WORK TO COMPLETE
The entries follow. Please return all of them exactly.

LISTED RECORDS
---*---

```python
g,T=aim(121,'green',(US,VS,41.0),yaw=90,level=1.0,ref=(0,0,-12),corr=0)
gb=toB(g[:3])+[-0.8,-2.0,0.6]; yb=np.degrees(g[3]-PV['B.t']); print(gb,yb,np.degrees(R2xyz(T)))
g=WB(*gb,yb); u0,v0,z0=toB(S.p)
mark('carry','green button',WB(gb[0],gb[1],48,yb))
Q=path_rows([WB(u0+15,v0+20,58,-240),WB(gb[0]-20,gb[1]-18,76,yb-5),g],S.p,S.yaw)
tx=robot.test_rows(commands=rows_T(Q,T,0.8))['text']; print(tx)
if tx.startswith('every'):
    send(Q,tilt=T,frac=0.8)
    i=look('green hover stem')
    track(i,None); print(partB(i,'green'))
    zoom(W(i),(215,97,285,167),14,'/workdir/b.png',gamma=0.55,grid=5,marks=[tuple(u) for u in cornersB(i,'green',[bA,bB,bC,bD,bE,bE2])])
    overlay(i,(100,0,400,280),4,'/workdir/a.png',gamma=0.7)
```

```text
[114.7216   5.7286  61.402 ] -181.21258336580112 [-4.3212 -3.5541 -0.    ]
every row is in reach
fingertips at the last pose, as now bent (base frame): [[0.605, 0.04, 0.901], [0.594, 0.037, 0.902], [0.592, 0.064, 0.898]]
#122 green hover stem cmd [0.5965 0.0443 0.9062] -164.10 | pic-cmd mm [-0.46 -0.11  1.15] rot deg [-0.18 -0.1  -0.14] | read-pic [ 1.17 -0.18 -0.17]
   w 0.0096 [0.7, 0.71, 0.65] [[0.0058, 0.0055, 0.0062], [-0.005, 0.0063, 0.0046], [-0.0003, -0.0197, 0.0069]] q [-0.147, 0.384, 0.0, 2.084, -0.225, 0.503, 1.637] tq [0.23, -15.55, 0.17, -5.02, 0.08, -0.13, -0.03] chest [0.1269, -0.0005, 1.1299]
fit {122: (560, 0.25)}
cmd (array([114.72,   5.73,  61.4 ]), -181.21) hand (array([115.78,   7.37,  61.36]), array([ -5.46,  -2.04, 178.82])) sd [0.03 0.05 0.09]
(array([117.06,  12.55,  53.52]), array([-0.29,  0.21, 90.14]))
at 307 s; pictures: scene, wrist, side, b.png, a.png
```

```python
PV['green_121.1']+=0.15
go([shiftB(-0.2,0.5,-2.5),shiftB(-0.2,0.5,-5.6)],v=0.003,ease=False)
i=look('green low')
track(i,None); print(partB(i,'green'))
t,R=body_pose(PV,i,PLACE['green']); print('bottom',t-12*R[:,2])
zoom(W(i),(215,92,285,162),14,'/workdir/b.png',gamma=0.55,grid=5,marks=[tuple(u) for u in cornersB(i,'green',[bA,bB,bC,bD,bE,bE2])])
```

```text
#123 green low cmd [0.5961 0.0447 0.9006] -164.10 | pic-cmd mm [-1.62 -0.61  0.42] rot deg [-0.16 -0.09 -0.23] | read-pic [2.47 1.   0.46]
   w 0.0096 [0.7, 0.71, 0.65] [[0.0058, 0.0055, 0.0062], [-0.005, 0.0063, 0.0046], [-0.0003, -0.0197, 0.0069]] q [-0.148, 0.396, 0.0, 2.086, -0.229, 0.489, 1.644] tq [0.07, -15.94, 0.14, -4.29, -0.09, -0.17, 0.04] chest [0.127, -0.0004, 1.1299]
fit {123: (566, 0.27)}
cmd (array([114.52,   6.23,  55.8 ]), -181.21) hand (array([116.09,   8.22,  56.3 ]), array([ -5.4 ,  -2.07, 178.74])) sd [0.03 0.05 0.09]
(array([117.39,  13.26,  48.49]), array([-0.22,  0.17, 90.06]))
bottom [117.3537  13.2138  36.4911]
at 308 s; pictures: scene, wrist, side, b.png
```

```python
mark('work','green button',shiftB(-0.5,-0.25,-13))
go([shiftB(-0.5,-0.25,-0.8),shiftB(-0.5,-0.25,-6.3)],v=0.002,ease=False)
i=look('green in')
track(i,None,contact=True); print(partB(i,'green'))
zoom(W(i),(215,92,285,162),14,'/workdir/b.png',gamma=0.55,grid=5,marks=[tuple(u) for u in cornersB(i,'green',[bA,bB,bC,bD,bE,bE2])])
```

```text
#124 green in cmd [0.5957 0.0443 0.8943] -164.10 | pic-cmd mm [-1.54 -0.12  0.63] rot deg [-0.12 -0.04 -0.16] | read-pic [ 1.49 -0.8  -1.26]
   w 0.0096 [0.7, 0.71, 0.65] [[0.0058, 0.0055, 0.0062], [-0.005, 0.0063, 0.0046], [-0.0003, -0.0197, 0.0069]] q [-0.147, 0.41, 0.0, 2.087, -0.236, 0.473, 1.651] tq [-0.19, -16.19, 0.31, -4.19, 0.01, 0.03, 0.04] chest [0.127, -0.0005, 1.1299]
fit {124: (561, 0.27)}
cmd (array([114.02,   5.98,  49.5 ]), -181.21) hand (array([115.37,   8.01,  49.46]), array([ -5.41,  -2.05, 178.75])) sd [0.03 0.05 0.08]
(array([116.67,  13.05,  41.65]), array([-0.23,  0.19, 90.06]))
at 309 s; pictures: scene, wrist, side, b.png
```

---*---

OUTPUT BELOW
```python
g,T=aim(121,'green',(US,VS,41.0),yaw=90,level=1.0,ref=(0,0,-12),corr=0)
gb=toB(g[:3])+[-0.8,-2.0,0.6]; yb=np.degrees(g[3]-PV['B.t']); print(gb,yb,np.degrees(R2xyz(T)))
g=WB(*gb,yb); u0,v0,z0=toB(S.p)
mark('carry','green button',WB(gb[0],gb[1],48,yb))
Q=path_rows([WB(u0+15,v0+20,58,-240),WB(gb[0]-20,gb[1]-18,76,yb-5),g],S.p,S.yaw)
tx=robot.test_rows(commands=rows_T(Q,T,0.8))['text']; print(tx)
if tx.startswith('every'):
    send(Q,tilt=T,frac=0.8)
    i=look('green hover stem')
    track(i,None); print(partB(i,'green'))
    zoom(W(i),(215,97,285,167),14,'/workdir/b.png',gamma=0.55,grid=5,marks=[tuple(u) for u in cornersB(i,'green',[bA,bB,bC,bD,bE,bE2])])
    overlay(i,(100,0,400,280),4,'/workdir/a.png',gamma=0.7)
```

```text
[114.7216   5.7286  61.402 ] -181.21258336580112 [-4.3212 -3.5541 -0.    ]
every row is in reach
fingertips at the last pose, as now bent (base frame): [[0.605, 0.04, 0.901], [0.594, 0.037, 0.902], [0.592, 0.064, 0.898]]
#122 green hover stem cmd [0.5965 0.0443 0.9062] -164.10 | pic-cmd mm [-0.46 -0.11  1.15] rot deg [-0.18 -0.1  -0.14] | read-pic [ 1.17 -0.18 -0.17]
   w 0.0096 [0.7, 0.71, 0.65] [[0.0058, 0.0055, 0.0062], [-0.005, 0.0063, 0.0046], [-0.0003, -0.0197, 0.0069]] q [-0.147, 0.384, 0.0, 2.084, -0.225, 0.503, 1.637] tq [0.23, -15.55, 0.17, -5.02, 0.08, -0.13, -0.03] chest [0.1269, -0.0005, 1.1299]
fit {122: (560, 0.25)}
cmd (array([114.72,   5.73,  61.4 ]), -181.21) hand (array([115.78,   7.37,  61.36]), array([ -5.46,  -2.04, 178.82])) sd [0.03 0.05 0.09]
(array([117.06,  12.55,  53.52]), array([-0.29,  0.21, 90.14]))
at 307 s; pictures: scene, wrist, side, b.png, a.png
```

```python
PV['green_121.1']+=0.15
go([shiftB(-0.2,0.5,-2.5),shiftB(-0.2,0.5,-5.6)],v=0.003,ease=False)
i=look('green low')
track(i,None); print(partB(i,'green'))
t,R=body_pose(PV,i,PLACE['green']); print('bottom',t-12*R[:,2])
zoom(W(i),(215,92,285,162),14,'/workdir/b.png',gamma=0.55,grid=5,marks=[tuple(u) for u in cornersB(i,'green',[bA,bB,bC,bD,bE,bE2])])
```

```text
#123 green low cmd [0.5961 0.0447 0.9006] -164.10 | pic-cmd mm [-1.62 -0.61  0.42] rot deg [-0.16 -0.09 -0.23] | read-pic [2.47 1.   0.46]
   w 0.0096 [0.7, 0.71, 0.65] [[0.0058, 0.0055, 0.0062], [-0.005, 0.0063, 0.0046], [-0.0003, -0.0197, 0.0069]] q [-0.148, 0.396, 0.0, 2.086, -0.229, 0.489, 1.644] tq [0.07, -15.94, 0.14, -4.29, -0.09, -0.17, 0.04] chest [0.127, -0.0004, 1.1299]
fit {123: (566, 0.27)}
cmd (array([114.52,   6.23,  55.8 ]), -181.21) hand (array([116.09,   8.22,  56.3 ]), array([ -5.4 ,  -2.07, 178.74])) sd [0.03 0.05 0.09]
(array([117.39,  13.26,  48.49]), array([-0.22,  0.17, 90.06]))
bottom [117.3537  13.2138  36.4911]
at 308 s; pictures: scene, wrist, side, b.png
```

```python
mark('work','green button',shiftB(-0.5,-0.25,-13))
go([shiftB(-0.5,-0.25,-0.8),shiftB(-0.5,-0.25,-6.3)],v=0.002,ease=False)
i=look('green in')
track(i,None,contact=True); print(partB(i,'green'))
zoom(W(i),(215,92,285,162),14,'/workdir/b.png',gamma=0.55,grid=5,marks=[tuple(u) for u in cornersB(i,'green',[bA,bB,bC,bD,bE,bE2])])
```

```text
#124 green in cmd [0.5957 0.0443 0.8943] -164.10 | pic-cmd mm [-1.54 -0.12  0.63] rot deg [-0.12 -0.04 -0.16] | read-pic [ 1.49 -0.8  -1.26]
   w 0.0096 [0.7, 0.71, 0.65] [[0.0058, 0.0055, 0.0062], [-0.005, 0.0063, 0.0046], [-0.0003, -0.0197, 0.0069]] q [-0.147, 0.41, 0.0, 2.087, -0.236, 0.473, 1.651] tq [-0.19, -16.19, 0.31, -4.19, 0.01, 0.03, 0.04] chest [0.127, -0.0005, 1.1299]
fit {124: (561, 0.27)}
cmd (array([114.02,   5.98,  49.5 ]), -181.21) hand (array([115.37,   8.01,  49.46]), array([ -5.41,  -2.05, 178.75])) sd [0.03 0.05 0.08]
(array([116.67,  13.05,  41.65]), array([-0.23,  0.19, 90.06]))
at 309 s; pictures: scene, wrist, side, b.png
```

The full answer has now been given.